Obama's Rhetoric Is the Real 'Catastrophe' 
In 1932, automobile production shriveled by 90%. 
By BRADLEY R. SCHILLER
President Barack Obama has turned fearmongering into an art form. He has 
repeatedly raised the specter of another Great Depression. First, he did so to 
win votes in the November election. He has done so again recently to sway 
congressional votes for his stimulus package.

 AP
In his remarks, every gloomy statistic on the economy becomes a harbinger of 
doom. As he tells it, today's economy is the worst since the Great Depression. 
Without his Recovery and Reinvestment Act, he says, the economy will fall back 
into that abyss and may never recover.

This fearmongering may be good politics, but it is bad history and bad 
economics. It is bad history because our current economic woes don't come close 
to those of the 1930s. At worst, a comparison to the 1981-82 recession might be 
appropriate. Consider the job losses that Mr. Obama always cites. In the last 
year, the U.S. economy shed 3.4 million jobs. That's a grim statistic for sure, 
but represents just 2.2% of the labor force. From November 1981 to October 
1982, 2.4 million jobs were lost -- fewer in number than today, but the labor 
force was smaller. So 1981-82 job losses totaled 2.2% of the labor force, the 
same as now.

Job losses in the Great Depression were of an entirely different magnitude. In 
1930, the economy shed 4.8% of the labor force. In 1931, 6.5%. And then in 
1932, another 7.1%. Jobs were being lost at double or triple the rate of 
2008-09 or 1981-82.

This was reflected in unemployment rates. The latest survey pegs U.S. 
unemployment at 7.6%. That's more than three percentage points below the 1982 
peak (10.8%) and not even a third of the peak in 1932 (25.2%). You simply can't 
equate 7.6% unemployment with the Great Depression.
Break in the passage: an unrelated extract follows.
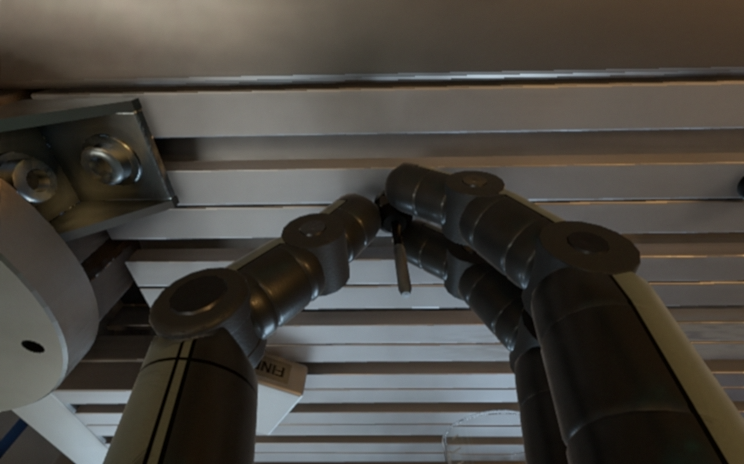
Other economic statistics also dispel any analogy between today's economic woes 
and the Great Depression. Real gross domestic product (GDP) rose in 2008, 
despite a bad fourth quarter. The Congressional Budget Office projects a GDP 
decline of 2% in 2009. That's comparable to 1982, when GDP contracted by 1.9%. 
It is nothing like 1930, when GDP fell by 9%, or 1931, when GDP contracted by 
another 8%, or 1932, when it fell yet another 13%.

Auto production last year declined by roughly 25%. That looks good compared to 
1932, when production shriveled by 90%. The failure of a couple of dozen banks 
in 2008 just doesn't compare to over 10,000 bank failures in 1933, or even the 
3,000-plus bank (Savings & Loan) failures in 1987-88. Stockholders can take 
some solace from the fact that the recent stock market debacle doesn't come 
close to the 90% devaluation of the early 1930s.

Mr. Obama's analogies to the Great Depression are not only historically 
inaccurate, they're also dangerous. Repeated warnings from the White House 
about a coming economic apocalypse aren't likely to raise consumer and investor 
expectations for the future. In fact, they have contributed to the continuing 
decline in consumer confidence that is restraining a spending pickup. Beyond 
that, fearmongering can trigger a political stampede to embrace a "recovery" 
package that delivers a lot less than it promises. A more cool-headed 
assessment of the economy's woes might produce better policies.

Mr. Schiller, an economics professor at the University of Nevada, Reno, is the 
author of "The Economy Today" (McGraw-Hill, 2007).